Ты не такая, — твердил он сам себе, имея в виду Констанцию, — ты не такая. И может быть, именно на нас с тобой лежит обязанность прекратить вражду.

Но мысли путались в голове Филиппа Абинье, сон одолевал его и наконец, бессвязно бормоча имя своей возлюбленной, он заснул.

Пробуждение было внезапным, словно кто-то толкнул его в бок. Филипп огляделся: комната пуста, окно закрыто ставнями и лишь слабый утренний свет пробивается в комнату. И тут же на него обрушились воспоминания последних дней. Снова досада обожгла сердце, и тревога наполнила душу. Он сейчас здесь, в безопасности, а Констанция, что с ней?

Филипп встал, но тут же скривился от боли.

— Нет, я пересилю тебя! — воскликнул юноша и шаг за шагом, превозмогая боль, двинулся к окну.

Распахнулись ставни, и он вдохнул свежий утренний воздух. Прохлада бодрила его и притупляла боль. Когда Лилиан вошла в комнату, она с изумлением уставилась на брата. Чего — чего, а этого она никак не ожидала: он стоял у окна и старательно делал вид, что даже не замечает ее появления.»Так значит, он не так плох, как казался вчера, — подумала Лилиан, — а я-то побоялась ему сказать все, что о нем думаю».

И девушка решила восполнить вчерашний промах.

— Так ты чувствуешь себя хорошо, братец? — осведомилась она с ехидцей.

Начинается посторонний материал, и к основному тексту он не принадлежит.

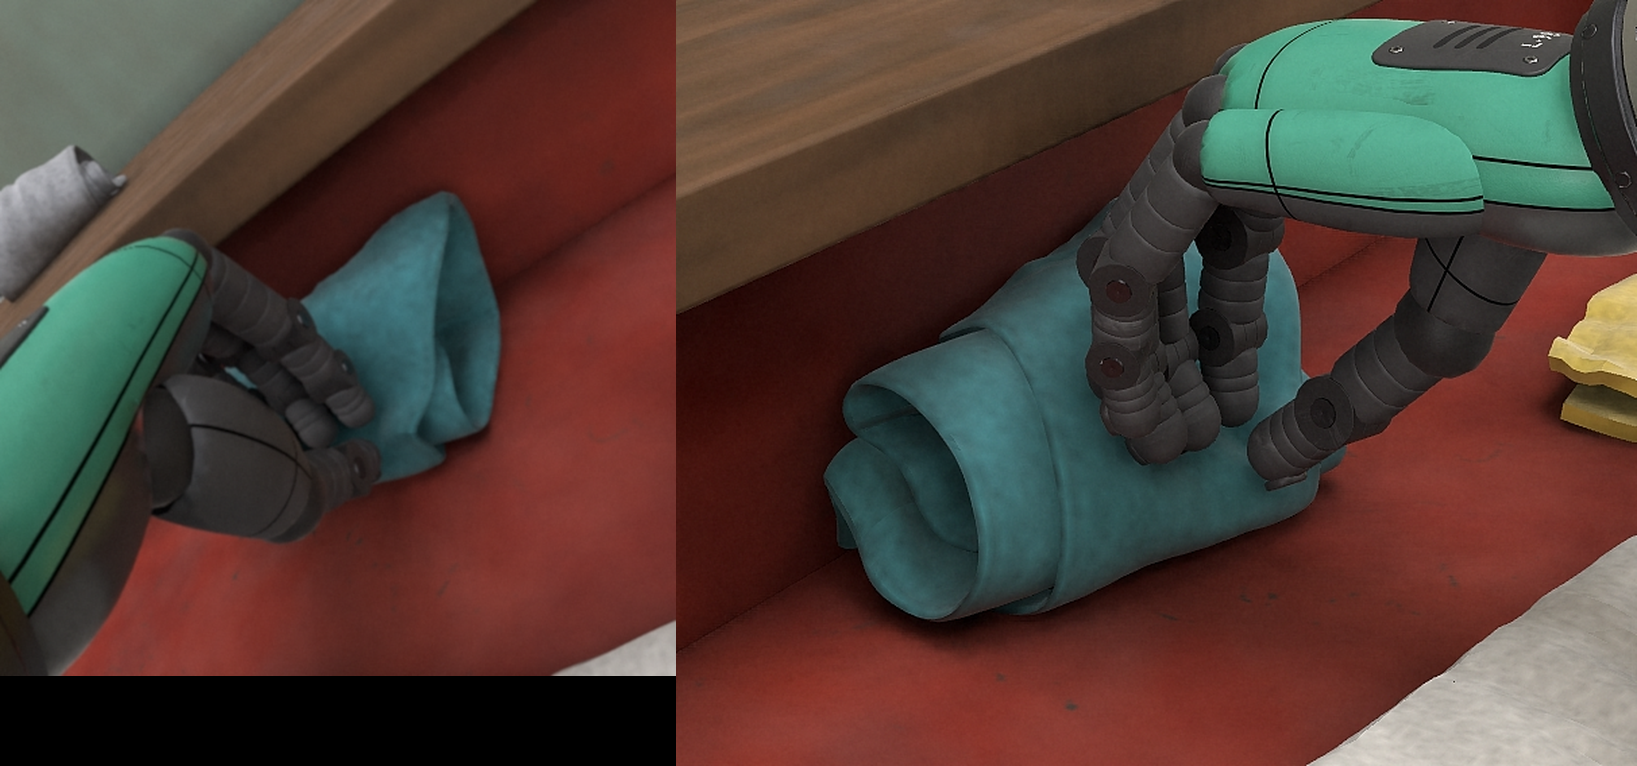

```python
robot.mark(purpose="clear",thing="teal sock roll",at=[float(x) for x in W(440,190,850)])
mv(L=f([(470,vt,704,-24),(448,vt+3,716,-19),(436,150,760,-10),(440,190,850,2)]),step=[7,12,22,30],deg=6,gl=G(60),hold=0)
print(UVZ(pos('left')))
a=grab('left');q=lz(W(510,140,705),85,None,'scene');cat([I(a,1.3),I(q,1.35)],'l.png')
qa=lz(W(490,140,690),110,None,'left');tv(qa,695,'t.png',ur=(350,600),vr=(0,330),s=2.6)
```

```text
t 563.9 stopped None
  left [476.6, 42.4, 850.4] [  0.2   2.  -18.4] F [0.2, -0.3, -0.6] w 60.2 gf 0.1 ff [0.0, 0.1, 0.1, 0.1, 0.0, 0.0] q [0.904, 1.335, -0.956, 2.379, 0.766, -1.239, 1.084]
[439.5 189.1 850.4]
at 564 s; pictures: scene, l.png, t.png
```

— Лучше не бывает, — процедил сквозь зубы Филипп.

— Ну так значит, мы все должны были волноваться, переживать, а ты из-за своей любви потерял голову и чуть было не погиб?

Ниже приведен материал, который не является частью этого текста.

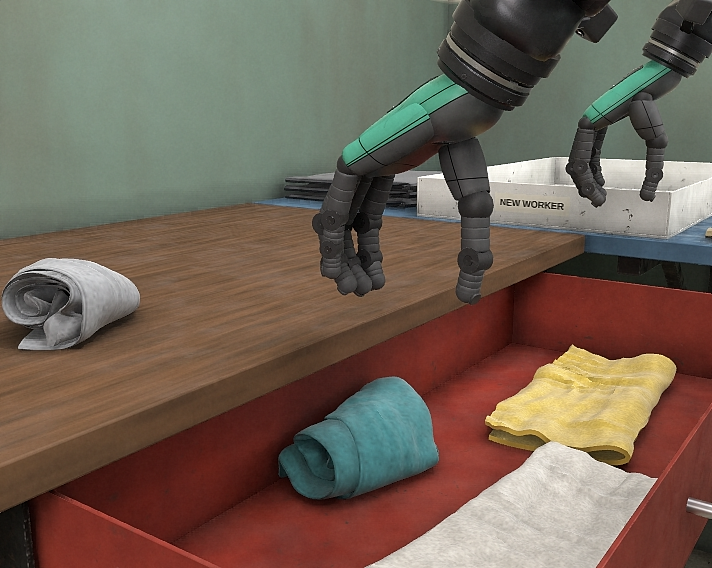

— И такое могло случиться, — резонно заметил Филипп.

— А теперь ты, конечно, обдумываешь план спасения своей возлюбленной, а она, может, и думать о тебе забыла.

— Помолчи!

— А почему, собственно, я должна молчать? Ты, Филипп, не хочешь думать ни о ком другом.

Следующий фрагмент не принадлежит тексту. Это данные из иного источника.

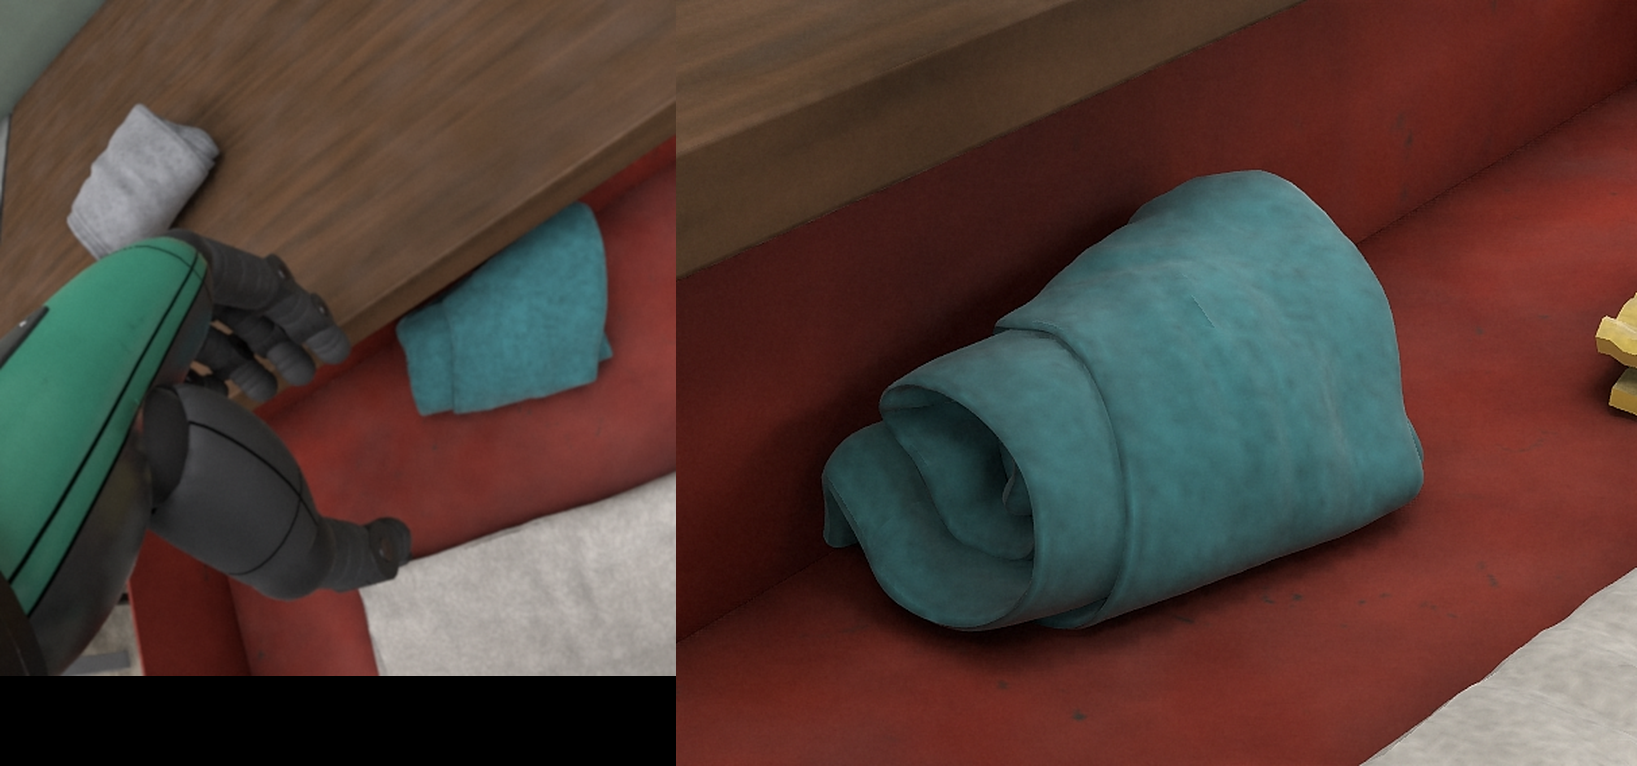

И тут юноша повернулся от окна. Их взгляды встретились — взгляды брата и сестры — и столько тоски и боли было в глазах Филиппа, что Лилиан не выдержала, расплакалась и подбежала к нему.

— Прости меня, брат, я понимаю, как тебе тяжело, но я не смогла

Сдержаться.

— Но я не виню тебя, Лилиан, и тоже прошу простить меня.

— Ты хочешь увидеть Констанцию? — спросила сестра.

Надежда загорелась в глазах Филиппа.

— А ты знаешь, как это сделать?

— Около нашего дома утром проезжал священник, и он сообщил, что старого Гильома похоронят сегодня. Говорят, Констанция очень любила его и конечно же, будет на похоронах. А никто из Реньяров не осмелится затевать ссору в святом месте, у гроба главы рода.

— Я поеду, — сказал Филипп.

— А ты уже окреп? — поинтересовалась Лилиан.

— Я должен ехать, — Филипп не стал уточнять, как себя чувствует, потому что знал, что не сможет отказаться от этой поездки.

— Я еду, — Филипп стал спешно одеваться.

— Ты успеешь в деревню, — принялась уговаривать брата Лилиан, — поешь, побудь хоть немного с матерью.

— Ей грозит беда, — Филипп взял сестру за плечи и прижал к себе, — я не имею права оставить ее одну.

— Ну что ж, — вздохнула Лилиан, — значит, поезжай. Только что я скажу матери?!